Tres lustros después, ese acuerdo se repite, aunque ahora la relación de fuerzas entre ambos partidos sea muy distinta, dado que el PNV (28) triplica holgadamente a los socialistas (9) en número de diputados.
Elección por mayoría simple
PNV y PSOE anunciaron ayer el pacto entre «los máximos dirigentes» de ambas formaciones sobre la base de «un preacuerdo programático y de «estructura de gobierno» que será ratificado hoy, aunque fuentes de ambos partidos adelantaron que los socialistas dispondrán de tres carteras (posiblemente, Vivienda, Turismo y Trabajo) en un Gobierno presidido por Íñigo Urkullu. El PNV tendrá ocho consejeros.
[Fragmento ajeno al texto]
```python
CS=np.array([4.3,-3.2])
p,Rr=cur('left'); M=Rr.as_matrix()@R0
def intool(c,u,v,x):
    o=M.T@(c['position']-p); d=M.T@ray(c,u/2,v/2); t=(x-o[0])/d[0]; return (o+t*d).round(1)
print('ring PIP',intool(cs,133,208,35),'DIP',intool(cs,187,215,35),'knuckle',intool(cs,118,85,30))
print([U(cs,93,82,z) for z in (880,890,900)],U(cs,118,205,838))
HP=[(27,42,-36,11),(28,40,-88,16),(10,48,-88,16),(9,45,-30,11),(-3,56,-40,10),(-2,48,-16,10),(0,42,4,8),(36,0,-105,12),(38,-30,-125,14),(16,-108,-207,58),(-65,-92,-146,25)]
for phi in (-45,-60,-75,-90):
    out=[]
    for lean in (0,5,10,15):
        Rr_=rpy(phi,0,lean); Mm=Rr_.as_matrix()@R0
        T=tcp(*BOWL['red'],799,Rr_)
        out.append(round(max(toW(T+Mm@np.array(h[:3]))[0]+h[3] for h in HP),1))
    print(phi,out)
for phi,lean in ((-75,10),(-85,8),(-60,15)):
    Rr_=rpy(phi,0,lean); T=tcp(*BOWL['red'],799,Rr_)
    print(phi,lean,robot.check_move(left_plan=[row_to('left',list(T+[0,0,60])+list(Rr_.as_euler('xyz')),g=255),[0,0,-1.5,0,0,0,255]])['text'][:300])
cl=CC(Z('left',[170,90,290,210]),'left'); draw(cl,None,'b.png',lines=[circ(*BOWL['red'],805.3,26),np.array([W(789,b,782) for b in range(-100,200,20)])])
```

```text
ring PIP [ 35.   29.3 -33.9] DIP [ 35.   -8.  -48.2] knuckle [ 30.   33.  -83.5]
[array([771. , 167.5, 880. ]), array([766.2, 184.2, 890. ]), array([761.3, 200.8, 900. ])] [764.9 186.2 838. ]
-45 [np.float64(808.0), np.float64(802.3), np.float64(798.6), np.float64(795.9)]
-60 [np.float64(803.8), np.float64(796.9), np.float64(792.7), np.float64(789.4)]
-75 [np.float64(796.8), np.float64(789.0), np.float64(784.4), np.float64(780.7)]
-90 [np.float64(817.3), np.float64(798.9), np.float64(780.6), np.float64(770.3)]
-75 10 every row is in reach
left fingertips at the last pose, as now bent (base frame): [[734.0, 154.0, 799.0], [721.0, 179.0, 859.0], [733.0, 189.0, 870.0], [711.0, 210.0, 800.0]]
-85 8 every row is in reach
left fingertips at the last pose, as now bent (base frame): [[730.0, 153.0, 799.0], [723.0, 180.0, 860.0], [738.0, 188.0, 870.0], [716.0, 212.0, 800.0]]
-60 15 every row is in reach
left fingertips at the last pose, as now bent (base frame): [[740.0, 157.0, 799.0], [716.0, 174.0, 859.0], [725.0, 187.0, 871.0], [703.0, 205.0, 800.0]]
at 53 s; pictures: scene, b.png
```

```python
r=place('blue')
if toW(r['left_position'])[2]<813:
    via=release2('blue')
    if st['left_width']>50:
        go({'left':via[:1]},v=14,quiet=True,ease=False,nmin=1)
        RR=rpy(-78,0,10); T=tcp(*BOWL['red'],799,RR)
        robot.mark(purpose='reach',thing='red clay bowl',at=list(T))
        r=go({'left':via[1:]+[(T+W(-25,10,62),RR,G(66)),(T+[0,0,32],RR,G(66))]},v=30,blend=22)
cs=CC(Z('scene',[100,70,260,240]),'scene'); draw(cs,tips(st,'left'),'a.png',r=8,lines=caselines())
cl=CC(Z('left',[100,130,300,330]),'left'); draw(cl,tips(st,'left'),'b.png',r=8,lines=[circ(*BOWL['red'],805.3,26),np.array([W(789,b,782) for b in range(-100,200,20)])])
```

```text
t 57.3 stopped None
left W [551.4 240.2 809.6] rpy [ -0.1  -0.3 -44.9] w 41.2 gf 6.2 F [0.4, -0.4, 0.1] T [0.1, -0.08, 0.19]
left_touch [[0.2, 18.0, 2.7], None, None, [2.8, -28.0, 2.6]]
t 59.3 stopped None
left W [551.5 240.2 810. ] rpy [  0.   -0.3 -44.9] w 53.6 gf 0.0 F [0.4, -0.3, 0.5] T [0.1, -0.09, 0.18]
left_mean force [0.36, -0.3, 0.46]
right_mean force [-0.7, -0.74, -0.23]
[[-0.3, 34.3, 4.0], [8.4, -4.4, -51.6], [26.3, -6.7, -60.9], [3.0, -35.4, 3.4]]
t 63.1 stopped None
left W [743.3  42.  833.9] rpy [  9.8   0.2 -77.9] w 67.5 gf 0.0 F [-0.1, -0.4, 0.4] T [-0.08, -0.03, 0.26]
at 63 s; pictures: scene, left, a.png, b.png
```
El último precedente de un Gobierno de coalición entre socialistas y nacionalistas vascos se produjo en 1996, en un tripartito en el que también participó Eusko Akartasuna, pero ese pacto se rompió en 1998 con la salida del Gobierno de los tres consejeros socialistas tras el llamado Pacto de Estella, por el que el PNV acordó con Herri Batasuna y el resto de las fuerzas nacionalistas abrir un «proceso de diálogo y negociación» con la organización terrorista ETA.
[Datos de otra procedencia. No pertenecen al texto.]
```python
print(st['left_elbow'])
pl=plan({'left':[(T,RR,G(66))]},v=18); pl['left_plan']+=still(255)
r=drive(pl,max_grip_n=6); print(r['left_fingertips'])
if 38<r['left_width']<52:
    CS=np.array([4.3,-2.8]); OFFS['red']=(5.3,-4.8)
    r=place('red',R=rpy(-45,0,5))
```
Tras el acuerdo alcanzado ayer, Urkullu será reelegido presidente vasco con 37 votos, 28 de su partido y 9 del PSE-EE, de los 75 que conforman el Parlamento, lo que le permitirá superar la investidura en segunda votación por mayoría simple.
Ese acuerdo no alcanza, sin embargo, la mayoría absoluta de la Cámara, fijada en 38 escaños, lo que obligará al nuevo Gobierno a buscar aliados para sacar adelante las leyes que pretende aprobar, incluidos los Presupuestos del 2017. Aunque en principio la intención de Urkullu es pactar con el PP aquello que afecte a la política económica y con los nacionalistas de EH Bildu o con Elkarrekin Podemos lo que tenga que ver con el autogobierno, la alianza con los socialistas vascos hará más complicada esa geometría variable, ya que al PSE no le interesa aparecer como socio ni de los populares ni de Podemos.
La gestora del PSOE no se pronunciará oficialmente sobre el acuerdo, que tendrá como ejes el empleo, el desarrollo económico, los servicios públicos, la paz, la convivencia y el autogobierno vasco, hasta que conozca su contenido concreto.